Louisiana’s General Fund Faces Shortages After One-Time Money Expires
BATON ROUGE (The Center Square) — Lawmakers on the Joint Legislative Committee on the Budget received updates this week from several state departments regarding a variety of issues, including the state’s general fund, a $100 million state settlement, charter school accountability and unemployment insurance.
Officials with the Office of Planning and Budget told lawmakers on Tuesday the state’s projected general fund balances for coming fiscal years are expected to be $808 million in the red for 2024, negative $373 million in 2025, and negative $805 million in 2026.

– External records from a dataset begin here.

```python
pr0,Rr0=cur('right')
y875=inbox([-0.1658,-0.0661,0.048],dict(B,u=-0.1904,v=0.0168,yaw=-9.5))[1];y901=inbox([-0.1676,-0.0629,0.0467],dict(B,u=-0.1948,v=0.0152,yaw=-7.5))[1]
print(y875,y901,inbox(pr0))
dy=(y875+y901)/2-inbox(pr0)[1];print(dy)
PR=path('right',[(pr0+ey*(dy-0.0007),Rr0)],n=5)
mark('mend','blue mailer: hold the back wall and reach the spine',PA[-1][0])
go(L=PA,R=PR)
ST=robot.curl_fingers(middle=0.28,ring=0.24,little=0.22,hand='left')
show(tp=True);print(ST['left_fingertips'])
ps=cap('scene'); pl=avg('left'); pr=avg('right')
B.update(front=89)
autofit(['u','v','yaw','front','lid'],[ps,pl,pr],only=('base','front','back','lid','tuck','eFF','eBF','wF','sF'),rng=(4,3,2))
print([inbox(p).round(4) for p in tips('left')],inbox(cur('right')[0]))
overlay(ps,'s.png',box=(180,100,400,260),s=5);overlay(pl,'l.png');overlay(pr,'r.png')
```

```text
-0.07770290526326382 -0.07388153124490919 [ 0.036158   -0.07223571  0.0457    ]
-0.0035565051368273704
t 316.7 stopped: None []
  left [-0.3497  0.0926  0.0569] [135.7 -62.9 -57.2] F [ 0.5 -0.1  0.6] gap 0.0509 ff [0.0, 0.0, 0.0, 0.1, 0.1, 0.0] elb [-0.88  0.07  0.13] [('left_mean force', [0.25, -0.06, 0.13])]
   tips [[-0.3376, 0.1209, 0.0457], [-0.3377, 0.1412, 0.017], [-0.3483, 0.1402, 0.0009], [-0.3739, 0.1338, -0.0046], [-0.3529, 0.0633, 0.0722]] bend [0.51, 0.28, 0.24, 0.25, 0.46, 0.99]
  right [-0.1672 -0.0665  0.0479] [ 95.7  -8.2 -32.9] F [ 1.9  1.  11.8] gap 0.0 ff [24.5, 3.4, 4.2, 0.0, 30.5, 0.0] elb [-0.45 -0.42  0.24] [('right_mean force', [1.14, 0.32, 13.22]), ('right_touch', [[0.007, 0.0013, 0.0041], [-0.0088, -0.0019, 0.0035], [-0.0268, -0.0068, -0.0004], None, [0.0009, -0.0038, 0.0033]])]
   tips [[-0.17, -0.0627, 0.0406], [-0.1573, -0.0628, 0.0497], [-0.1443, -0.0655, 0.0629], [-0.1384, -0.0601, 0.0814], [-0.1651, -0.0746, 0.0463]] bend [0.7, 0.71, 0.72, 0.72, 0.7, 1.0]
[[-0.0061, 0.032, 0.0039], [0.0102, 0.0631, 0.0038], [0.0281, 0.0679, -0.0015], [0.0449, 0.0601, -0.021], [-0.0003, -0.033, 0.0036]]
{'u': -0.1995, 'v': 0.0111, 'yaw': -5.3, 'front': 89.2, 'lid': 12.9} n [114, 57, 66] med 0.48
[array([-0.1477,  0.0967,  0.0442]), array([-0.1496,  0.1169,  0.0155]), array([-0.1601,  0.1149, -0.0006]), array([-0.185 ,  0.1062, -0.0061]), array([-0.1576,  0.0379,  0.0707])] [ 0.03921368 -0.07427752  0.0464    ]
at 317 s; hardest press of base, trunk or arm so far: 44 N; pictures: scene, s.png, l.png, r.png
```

The shortfalls are due to one-time expenses in 2024 totaling $553 million, including $358 million for a final payment for the Hurricane and Storm damage Risk Reduction System and $194 million in closeout payments to FEMA from Hurricane Katrina.

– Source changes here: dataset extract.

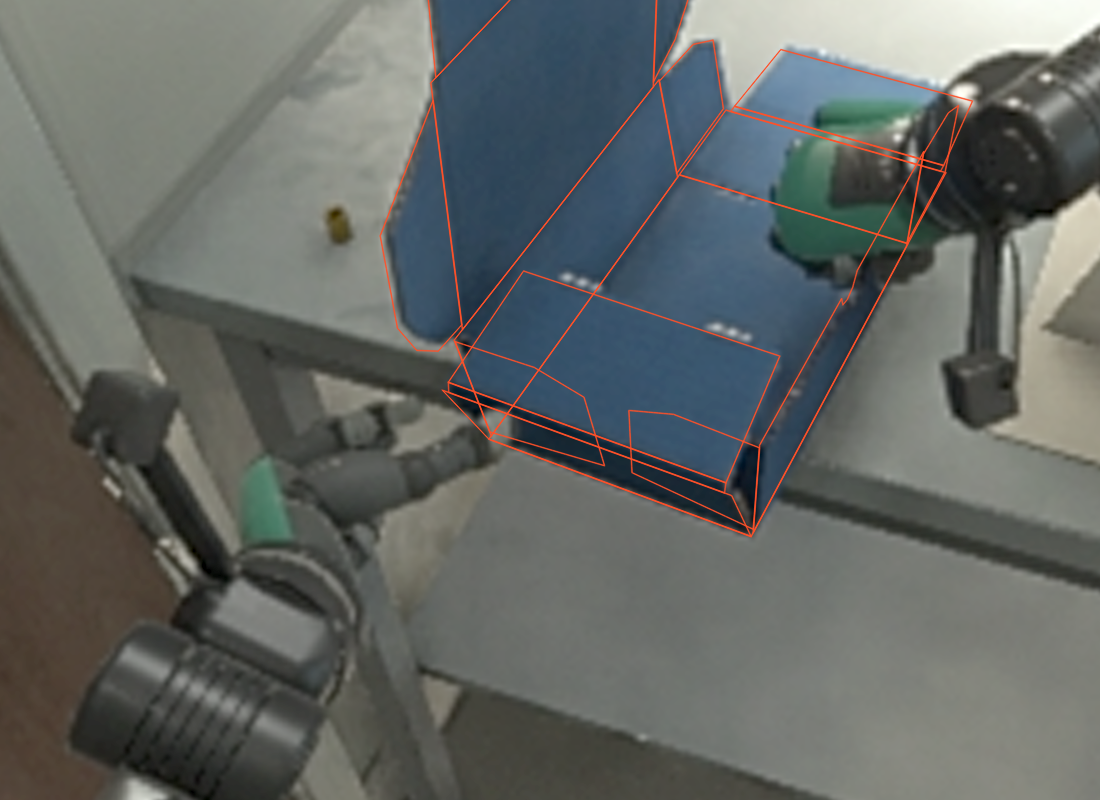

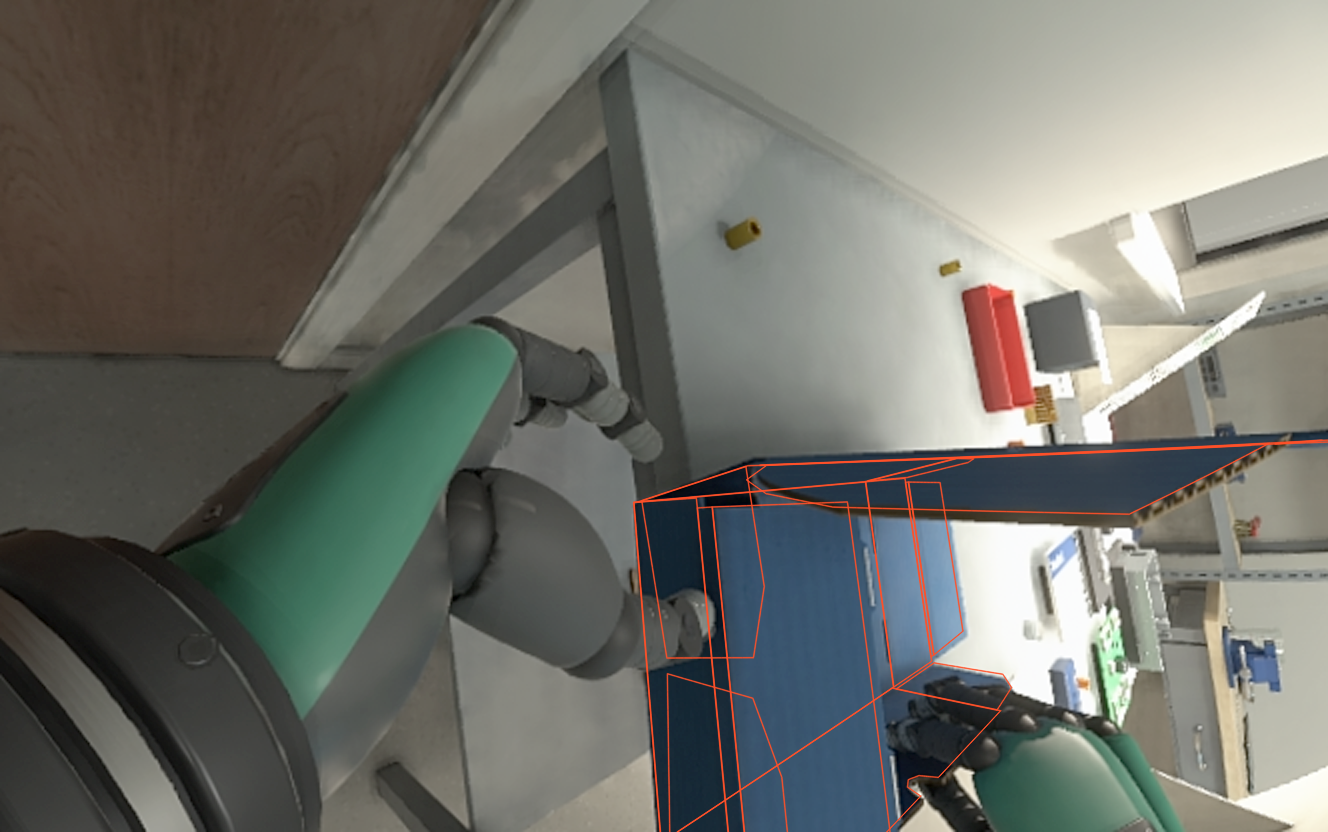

Another $286 million in funding for enhanced federal Medicaid money available in 2023 also will not be available in 2024, while the expiration of a 45 cent sales tax is scheduled to phase out in 2026.
Commissioner of Administration Jay Dardenne also provided an update on the status of a state settlement for 1,246 victims, 400 families and 96 businesses in Tangipahoa Parish impacted by flooding caused by the building of Interstate 12 in 1983.
Dardenne said an escrow account for the settlement currently holds about $21 million from appropriations over the years, while another $50 million appropriated from fiscal year 2022 and another $30 million from fiscal year 2023 are awaiting transfer by the state treasurer.
Some of that money requires approval from the state’s Revenue Estimating Conference as well as the joint budget committee, which is expected to occur next month. The total settlement is $101.5 million, an agreement that was approved by the joint budget committee Tuesday.
Other highlights from the meeting include a presentation from the Legislative Auditor’s Office and education officials on the status of charter schools complying with state law requiring them to serve economically disadvantaged students.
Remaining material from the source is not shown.